Specifically, when the unmanned aerial vehicle is shot in a nodding mode, the lens of the unmanned aerial vehicle is perpendicular to the ground plane for shooting.
Optionally, obtaining a stitched image for all the nodding images includes:
first round splicing:
Firstly randomly selecting one nodding image as a reference image, and then splicing other nodding images adjacent to shooting coordinates of the reference image with the nodding images respectively, so that the first round of splicing is completed;
Second round splicing:
the images obtained by the first wheel stitching are used as reference images for the second wheel stitching, and other nodding images adjacent to shooting coordinates of the reference images are respectively stitched with the nodding images, so that the second wheel stitching is completed;
And so on until all of the nodding images are stitched into one stitched image.
Specifically, in the process of stitching the same wheel, other nodding images adjacent to shooting coordinates of the reference image can be sequentially stitched with the reference image according to a clockwise or anticlockwise sequence, after each stitching, a new reference image in the process of stitching the same wheel can be obtained, the next stitching is performed on the new reference image, and as the number of times of stitching increases, the area of the reference image also gradually increases.
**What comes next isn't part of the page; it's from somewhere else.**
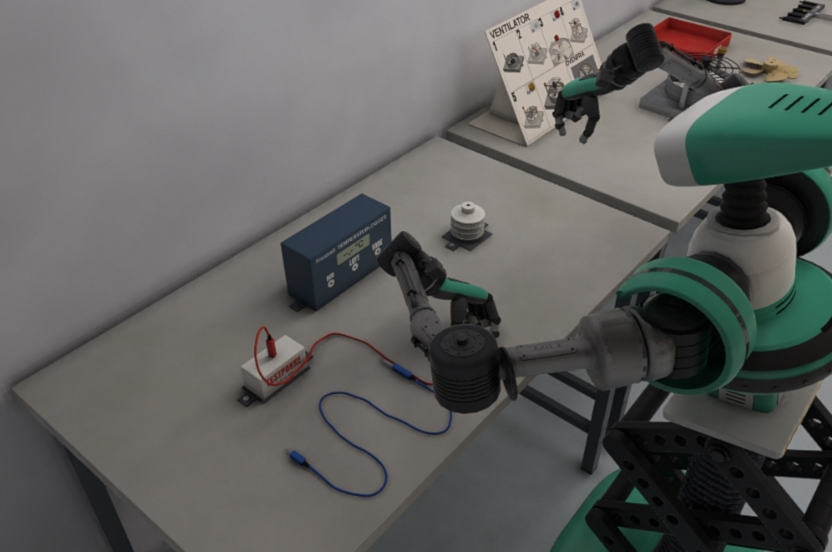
Optionally, dividing the same type of adjacent areas into the same area includes:
For the region c of the type A, combining all regions with the same type as the region c in the regions adjacent to the region c with the region c to obtain a region obtained by first combination;
For the region obtained by the first merging, merging all regions with the same type as the region obtained by the first merging in the regions adjacent to the region obtained by the first merging with the region obtained by the first merging to obtain the region obtained by the second merging;
And the like until no region with the same type as the region obtained after the multiple times of merging exists in the regions adjacent to the region obtained after the multiple times of merging, thereby obtaining the merging result of the region with one type.
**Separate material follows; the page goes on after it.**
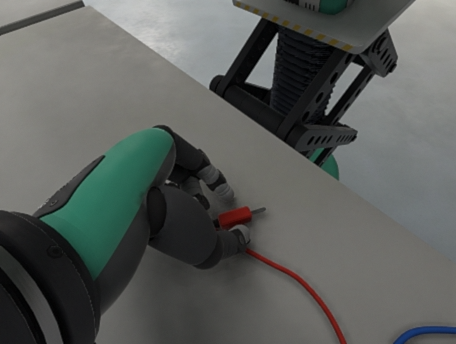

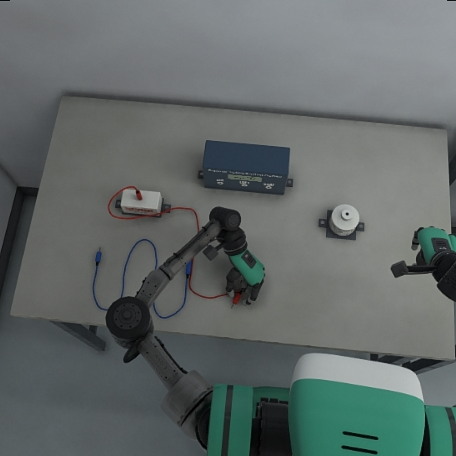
Alternatively, on the distribution map of each type of area of the old cell, the same area is represented with the same color, and the type of area is represented in the area using letters or letters.
Optionally, the flight control module is further configured to control the unmanned aerial vehicle to fly to a first altitude above the old cell, and to control the unmanned aerial vehicle to vertically shoot the old cell downward at the first altitude, so as to obtain an aerial image.
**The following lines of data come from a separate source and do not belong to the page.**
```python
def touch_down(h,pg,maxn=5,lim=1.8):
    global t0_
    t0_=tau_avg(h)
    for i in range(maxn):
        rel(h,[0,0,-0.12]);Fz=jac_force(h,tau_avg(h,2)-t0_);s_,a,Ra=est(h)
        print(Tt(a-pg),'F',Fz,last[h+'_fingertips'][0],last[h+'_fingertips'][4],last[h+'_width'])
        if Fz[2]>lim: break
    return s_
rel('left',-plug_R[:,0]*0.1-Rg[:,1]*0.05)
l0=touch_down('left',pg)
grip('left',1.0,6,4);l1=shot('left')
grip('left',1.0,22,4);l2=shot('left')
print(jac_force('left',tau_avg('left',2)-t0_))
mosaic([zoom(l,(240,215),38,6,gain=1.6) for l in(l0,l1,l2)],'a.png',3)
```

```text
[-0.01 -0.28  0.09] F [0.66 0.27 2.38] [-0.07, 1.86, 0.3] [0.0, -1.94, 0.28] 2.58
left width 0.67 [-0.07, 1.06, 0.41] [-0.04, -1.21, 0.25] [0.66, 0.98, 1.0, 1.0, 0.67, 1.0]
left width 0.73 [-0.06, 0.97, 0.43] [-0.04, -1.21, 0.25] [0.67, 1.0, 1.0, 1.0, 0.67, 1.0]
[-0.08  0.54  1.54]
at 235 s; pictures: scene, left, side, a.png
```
Specifically, when the unmanned aerial vehicle shoots at the first height, all areas of the old community are contained in the shot image.
Optionally, determining the shooting coordinates of the unmanned aerial vehicle when performing aerial shooting on the old cell includes:
Cutting the aerial image according to the latitude and longitude range of the old cell on the map to obtain a cut image;
Partitioning the cut image, and dividing the cut image into a plurality of local areas;
And respectively acquiring the longitude and latitude of the center of each local area, and taking the longitude and latitude as shooting coordinates.
Because the aerial image is photographed at a very high height, the characteristics in the image are not enough to distinguish each area in the old cell, so the method and the device can obtain the cut image by dividing the aerial image, then divide the cut image into a plurality of local areas, facilitate the subsequent photographing of each local area at a lower height, and splice the photographed images to obtain the image of the clearer old cell, thereby improving the probability that the image identification can successfully identify different areas in the old cell.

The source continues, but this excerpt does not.